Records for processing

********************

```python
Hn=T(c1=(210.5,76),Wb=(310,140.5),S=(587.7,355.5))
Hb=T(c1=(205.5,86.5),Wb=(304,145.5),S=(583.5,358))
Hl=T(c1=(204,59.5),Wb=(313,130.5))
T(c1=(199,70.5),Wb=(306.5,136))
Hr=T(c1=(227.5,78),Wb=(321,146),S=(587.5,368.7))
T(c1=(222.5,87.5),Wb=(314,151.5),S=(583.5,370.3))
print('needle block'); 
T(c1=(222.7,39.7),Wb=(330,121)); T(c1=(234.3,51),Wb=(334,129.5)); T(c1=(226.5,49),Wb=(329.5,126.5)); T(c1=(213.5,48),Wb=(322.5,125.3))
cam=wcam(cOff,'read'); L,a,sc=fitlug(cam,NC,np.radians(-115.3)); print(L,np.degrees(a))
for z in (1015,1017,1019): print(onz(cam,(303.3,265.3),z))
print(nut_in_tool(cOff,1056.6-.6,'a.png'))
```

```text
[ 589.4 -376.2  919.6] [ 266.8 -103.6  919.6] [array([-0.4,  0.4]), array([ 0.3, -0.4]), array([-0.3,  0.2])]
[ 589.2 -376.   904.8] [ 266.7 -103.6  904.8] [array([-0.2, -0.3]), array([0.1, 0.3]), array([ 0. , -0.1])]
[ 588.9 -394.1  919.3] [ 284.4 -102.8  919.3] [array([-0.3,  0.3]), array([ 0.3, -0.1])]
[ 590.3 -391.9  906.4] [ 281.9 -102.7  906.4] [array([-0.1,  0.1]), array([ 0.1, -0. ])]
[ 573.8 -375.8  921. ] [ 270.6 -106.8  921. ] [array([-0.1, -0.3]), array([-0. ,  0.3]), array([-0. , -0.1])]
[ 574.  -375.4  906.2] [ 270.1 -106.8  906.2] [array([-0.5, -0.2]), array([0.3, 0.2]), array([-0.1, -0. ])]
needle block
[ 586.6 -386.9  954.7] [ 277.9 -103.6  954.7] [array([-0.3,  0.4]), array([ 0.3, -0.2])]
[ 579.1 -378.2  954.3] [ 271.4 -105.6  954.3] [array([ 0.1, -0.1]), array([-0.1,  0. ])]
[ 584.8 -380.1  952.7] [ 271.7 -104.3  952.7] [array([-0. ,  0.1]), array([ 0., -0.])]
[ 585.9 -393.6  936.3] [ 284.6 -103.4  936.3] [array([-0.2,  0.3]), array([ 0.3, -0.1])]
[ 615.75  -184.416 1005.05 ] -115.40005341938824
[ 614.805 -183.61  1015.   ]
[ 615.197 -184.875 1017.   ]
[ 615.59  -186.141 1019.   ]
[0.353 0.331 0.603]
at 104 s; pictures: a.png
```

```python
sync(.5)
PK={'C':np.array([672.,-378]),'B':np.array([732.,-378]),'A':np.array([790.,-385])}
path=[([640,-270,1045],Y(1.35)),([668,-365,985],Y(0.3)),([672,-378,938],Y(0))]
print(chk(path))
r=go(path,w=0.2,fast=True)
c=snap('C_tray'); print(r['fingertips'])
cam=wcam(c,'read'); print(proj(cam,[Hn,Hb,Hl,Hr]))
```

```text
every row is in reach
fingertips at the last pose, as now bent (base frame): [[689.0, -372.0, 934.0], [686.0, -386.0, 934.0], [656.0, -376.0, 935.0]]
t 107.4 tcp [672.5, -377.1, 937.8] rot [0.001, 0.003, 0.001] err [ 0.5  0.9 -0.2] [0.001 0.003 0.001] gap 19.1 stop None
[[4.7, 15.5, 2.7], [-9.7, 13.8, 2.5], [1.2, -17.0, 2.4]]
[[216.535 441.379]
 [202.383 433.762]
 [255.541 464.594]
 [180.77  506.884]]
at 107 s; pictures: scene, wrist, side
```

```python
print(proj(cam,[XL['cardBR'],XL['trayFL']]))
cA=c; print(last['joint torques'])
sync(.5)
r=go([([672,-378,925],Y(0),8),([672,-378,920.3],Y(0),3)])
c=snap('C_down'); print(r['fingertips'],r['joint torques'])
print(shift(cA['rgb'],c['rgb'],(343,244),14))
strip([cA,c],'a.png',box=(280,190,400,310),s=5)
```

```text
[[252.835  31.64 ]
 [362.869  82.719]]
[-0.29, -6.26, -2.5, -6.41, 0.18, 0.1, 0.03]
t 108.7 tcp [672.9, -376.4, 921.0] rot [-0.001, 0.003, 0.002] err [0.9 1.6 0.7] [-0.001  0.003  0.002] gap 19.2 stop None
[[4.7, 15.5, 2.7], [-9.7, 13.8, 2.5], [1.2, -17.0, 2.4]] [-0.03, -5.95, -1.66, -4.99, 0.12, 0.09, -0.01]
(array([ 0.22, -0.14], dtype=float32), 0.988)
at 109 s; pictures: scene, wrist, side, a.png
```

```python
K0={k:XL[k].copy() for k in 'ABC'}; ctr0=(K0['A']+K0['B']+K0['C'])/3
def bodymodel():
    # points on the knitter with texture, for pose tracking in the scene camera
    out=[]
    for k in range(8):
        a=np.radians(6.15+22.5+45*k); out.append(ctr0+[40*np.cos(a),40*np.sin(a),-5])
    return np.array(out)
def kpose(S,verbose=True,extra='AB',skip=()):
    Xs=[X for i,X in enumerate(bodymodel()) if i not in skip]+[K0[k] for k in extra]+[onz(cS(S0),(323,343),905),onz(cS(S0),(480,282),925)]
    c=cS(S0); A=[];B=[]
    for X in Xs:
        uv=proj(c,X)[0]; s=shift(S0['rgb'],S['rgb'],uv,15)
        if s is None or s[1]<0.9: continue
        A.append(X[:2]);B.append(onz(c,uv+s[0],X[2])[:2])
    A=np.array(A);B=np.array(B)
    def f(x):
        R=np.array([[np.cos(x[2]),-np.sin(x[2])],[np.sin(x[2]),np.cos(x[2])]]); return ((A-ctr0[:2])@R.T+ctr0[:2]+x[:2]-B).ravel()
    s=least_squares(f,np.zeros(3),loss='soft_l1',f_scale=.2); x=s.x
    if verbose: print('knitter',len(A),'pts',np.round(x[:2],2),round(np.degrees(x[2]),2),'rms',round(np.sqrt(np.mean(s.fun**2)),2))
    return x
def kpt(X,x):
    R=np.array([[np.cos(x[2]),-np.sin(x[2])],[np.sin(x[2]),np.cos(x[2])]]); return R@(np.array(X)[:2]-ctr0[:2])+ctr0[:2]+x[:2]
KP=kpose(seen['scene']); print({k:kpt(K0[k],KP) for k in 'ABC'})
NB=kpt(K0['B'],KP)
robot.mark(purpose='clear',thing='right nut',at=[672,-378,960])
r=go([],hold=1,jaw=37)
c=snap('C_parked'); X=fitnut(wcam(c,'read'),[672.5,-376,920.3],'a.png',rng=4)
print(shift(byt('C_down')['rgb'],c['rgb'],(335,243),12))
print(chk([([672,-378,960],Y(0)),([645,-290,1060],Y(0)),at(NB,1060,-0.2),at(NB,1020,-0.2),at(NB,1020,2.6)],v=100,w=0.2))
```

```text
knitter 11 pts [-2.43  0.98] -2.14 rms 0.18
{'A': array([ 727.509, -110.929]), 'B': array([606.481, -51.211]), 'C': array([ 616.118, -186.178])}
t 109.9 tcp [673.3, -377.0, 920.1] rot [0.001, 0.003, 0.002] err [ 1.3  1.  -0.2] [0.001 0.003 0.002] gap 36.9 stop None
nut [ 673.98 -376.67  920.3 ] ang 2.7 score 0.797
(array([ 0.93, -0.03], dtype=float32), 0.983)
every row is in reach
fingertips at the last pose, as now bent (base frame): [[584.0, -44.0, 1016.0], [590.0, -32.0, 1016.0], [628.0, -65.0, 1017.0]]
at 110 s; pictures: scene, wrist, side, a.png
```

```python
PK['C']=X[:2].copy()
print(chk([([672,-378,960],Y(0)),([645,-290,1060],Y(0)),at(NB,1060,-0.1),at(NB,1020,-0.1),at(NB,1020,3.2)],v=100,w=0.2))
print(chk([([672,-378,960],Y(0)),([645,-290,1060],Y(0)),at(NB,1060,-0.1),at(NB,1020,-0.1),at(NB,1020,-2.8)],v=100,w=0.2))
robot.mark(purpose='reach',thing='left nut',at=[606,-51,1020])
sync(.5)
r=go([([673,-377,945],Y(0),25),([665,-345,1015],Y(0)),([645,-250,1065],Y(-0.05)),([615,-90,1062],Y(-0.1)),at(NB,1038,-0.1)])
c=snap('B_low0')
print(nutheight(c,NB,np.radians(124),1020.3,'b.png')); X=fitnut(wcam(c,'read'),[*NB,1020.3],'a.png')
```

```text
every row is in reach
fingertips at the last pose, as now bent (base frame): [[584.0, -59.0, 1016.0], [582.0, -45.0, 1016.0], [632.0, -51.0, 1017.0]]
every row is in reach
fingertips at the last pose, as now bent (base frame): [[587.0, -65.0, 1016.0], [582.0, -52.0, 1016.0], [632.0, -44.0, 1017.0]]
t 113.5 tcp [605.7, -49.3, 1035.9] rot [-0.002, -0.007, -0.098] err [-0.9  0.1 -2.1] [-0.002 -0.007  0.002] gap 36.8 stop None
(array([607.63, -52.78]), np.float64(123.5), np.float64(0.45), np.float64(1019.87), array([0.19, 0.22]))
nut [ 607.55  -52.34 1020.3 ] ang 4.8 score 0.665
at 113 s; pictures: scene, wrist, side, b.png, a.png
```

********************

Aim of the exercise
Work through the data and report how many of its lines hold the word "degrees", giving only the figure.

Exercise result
2